Menkeu Purbaya membantah dugaan bahwa Merah Putih Bond dapat menjadi celah bagi praktik pencucian uang. (Foto :Okezone.com/IMG)
JAKARTA - Menteri Keuangan (Menkeu) Purbaya Yudhi Sadewa buka bunyi mengenai surat nan dikirimkan Koalisi Sipil Danantara Monitor kepada Financial Action Task Force (FATF) mengenai ketentuan Pasal 50A Undang-Undang tentang Pengembangan dan Penguatan Sektor Keuangan (UU P2SK).
Ia membantah dugaan bahwa Merah Putih Bond dapat menjadi celah bagi praktik pencucian uang. Menurutnya, banyak negara telah menerapkan kebijakan serupa, apalagi dengan cakupan nan lebih luas dibandingkan Indonesia.

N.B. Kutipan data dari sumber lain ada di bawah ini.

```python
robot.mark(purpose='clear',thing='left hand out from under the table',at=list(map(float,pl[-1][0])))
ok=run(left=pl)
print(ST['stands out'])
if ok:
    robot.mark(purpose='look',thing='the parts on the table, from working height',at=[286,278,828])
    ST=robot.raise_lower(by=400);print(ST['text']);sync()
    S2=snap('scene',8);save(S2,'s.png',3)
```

"Jadi ini enggak nyuci uang. Negara lain banyak melakukan ini lebih jauh dari kita," ungkap Purbaya saat ditemui, Rabu (2/7/2026).
Diketahui, FATF merupakan organisasi antarpemerintah nan menetapkan standar dunia untuk memerangi pencucian duit dan pendanaan terorisme. Purbaya pun mengaitkan kuatnya pengaruh Singapura di FATF dengan munculnya kekhawatiran terhadap kebijakan tersebut.
"FATF negaranya mana ketuanya? Coba Anda lihat. Coba lihat dulu ketuanya siapa. Biar fair. Salah satu pemain utama di FATF, ketua sebelumnya adalah Singapura. Jadi mereka mempunyai peran nan kuat sekali di FATF," tambahnya.
Meski demikian, Purbaya mengaku tidak mau memperkirakan mengenai aspek teknis pencucian uang. Ia menyerahkan penilaian tersebut kepada Pusat Pelaporan dan Analisis Transaksi Keuangan (PPATK), sementara dirinya konsentrasi menjalankan kebijakan pemerintah.
"Kalau saya sih jalankan kebijakan presiden seperti itu. Cuma begini, bumi itu enggak hitam putih. Kita jangan sampai dirugikan terlalu banyak saja, itu langkah kebijakannya," tegas Purbaya.
(Feby Novalius)
Ekonomi Okezone menyajikan buletin ekonomi terkini dan terpercaya. Dapatkan wawasan tentang tren pasar, kebijakan ekonomi, dan pergerakan finansial di Indonesia dan dunia.